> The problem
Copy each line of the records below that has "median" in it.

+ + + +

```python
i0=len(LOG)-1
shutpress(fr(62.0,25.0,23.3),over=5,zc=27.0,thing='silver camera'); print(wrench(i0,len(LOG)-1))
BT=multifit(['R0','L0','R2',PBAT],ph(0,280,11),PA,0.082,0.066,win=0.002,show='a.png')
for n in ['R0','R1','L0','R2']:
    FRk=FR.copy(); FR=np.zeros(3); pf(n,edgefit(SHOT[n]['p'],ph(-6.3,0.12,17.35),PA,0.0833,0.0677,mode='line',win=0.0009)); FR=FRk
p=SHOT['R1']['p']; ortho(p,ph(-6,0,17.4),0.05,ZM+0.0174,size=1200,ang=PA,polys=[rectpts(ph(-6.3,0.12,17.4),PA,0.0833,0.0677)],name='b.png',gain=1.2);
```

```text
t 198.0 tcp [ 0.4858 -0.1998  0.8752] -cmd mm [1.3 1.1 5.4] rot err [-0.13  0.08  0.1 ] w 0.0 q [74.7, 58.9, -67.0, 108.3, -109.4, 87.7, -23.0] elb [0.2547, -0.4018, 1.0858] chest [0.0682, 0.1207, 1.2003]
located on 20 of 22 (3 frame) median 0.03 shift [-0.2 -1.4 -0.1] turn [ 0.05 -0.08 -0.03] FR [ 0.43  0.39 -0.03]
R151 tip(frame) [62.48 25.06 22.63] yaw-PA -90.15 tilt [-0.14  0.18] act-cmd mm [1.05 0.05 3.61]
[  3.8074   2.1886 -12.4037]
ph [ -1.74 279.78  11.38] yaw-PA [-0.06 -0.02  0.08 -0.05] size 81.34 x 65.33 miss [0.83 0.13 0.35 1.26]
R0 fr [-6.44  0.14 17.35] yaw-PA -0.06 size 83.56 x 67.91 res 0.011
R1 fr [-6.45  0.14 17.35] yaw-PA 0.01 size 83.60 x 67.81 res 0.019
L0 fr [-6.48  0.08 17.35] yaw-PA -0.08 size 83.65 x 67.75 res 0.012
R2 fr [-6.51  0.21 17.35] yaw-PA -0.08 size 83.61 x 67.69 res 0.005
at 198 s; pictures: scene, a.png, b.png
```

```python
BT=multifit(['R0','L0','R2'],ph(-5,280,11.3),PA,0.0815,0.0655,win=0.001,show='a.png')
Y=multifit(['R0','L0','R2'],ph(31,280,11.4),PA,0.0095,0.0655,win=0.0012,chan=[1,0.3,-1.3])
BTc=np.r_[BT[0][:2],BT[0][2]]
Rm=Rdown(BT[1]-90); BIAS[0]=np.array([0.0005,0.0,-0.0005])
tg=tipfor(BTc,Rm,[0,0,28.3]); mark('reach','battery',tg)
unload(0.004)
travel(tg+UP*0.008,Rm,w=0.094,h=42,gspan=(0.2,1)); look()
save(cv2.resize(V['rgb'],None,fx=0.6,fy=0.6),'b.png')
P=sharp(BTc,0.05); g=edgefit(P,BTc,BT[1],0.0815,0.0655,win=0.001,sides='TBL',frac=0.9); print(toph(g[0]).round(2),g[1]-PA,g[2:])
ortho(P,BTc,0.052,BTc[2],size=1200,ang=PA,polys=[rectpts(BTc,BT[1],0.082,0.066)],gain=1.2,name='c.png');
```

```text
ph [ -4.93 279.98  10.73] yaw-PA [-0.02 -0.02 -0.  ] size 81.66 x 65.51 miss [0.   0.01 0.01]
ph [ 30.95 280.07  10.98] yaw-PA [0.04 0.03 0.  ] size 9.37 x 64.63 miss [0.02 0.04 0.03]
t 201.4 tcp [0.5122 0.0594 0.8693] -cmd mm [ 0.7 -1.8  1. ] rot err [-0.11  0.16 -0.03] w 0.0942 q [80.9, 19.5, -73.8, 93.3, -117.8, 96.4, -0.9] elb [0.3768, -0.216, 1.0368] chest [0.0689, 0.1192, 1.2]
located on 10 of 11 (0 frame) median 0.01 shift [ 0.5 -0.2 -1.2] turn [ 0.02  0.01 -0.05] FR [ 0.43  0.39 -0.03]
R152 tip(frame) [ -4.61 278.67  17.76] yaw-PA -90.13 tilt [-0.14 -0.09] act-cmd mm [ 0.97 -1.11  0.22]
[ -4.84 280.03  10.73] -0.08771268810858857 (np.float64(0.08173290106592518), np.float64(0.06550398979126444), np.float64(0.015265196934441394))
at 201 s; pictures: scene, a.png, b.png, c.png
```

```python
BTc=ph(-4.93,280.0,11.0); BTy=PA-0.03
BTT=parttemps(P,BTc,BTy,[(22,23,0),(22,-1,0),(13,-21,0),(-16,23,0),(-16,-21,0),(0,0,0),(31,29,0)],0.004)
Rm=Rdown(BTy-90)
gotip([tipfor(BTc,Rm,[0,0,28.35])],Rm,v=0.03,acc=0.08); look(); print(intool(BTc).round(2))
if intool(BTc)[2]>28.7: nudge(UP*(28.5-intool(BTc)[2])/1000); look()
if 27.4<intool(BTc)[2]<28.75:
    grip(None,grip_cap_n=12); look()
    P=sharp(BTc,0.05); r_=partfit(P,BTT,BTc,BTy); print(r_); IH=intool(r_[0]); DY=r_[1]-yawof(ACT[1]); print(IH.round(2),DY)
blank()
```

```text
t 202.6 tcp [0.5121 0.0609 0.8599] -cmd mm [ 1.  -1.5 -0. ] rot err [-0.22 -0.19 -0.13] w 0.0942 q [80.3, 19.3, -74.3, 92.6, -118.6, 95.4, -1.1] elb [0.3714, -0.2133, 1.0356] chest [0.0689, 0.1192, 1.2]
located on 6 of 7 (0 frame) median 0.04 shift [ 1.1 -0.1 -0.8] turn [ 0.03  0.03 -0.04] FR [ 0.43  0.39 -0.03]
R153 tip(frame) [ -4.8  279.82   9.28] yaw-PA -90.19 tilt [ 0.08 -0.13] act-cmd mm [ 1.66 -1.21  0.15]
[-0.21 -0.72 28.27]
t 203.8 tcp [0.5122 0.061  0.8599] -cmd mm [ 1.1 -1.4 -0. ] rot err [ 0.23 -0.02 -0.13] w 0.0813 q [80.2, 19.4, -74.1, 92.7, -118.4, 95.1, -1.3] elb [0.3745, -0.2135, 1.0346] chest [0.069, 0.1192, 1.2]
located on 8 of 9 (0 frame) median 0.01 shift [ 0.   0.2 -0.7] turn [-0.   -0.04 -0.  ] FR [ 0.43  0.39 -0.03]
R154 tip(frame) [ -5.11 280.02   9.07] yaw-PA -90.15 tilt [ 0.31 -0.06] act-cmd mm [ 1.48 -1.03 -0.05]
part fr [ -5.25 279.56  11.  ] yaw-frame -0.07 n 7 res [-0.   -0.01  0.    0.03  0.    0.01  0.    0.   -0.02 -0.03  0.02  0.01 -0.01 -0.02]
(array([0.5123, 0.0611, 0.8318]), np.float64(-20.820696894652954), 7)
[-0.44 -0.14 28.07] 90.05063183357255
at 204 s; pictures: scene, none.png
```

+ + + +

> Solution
located on 20 of 22 (3 frame) median 0.03 shift [-0.2 -1.4 -0.1] turn [ 0.05 -0.08 -0.03] FR [ 0.43  0.39 -0.03]
located on 10 of 11 (0 frame) median 0.01 shift [ 0.5 -0.2 -1.2] turn [ 0.02  0.01 -0.05] FR [ 0.43  0.39 -0.03]
located on 6 of 7 (0 frame) median 0.04 shift [ 1.1 -0.1 -0.8] turn [ 0.03  0.03 -0.04] FR [ 0.43  0.39 -0.03]
located on 8 of 9 (0 frame) median 0.01 shift [ 0.   0.2 -0.7] turn [-0.   -0.04 -0.  ] FR [ 0.43  0.39 -0.03]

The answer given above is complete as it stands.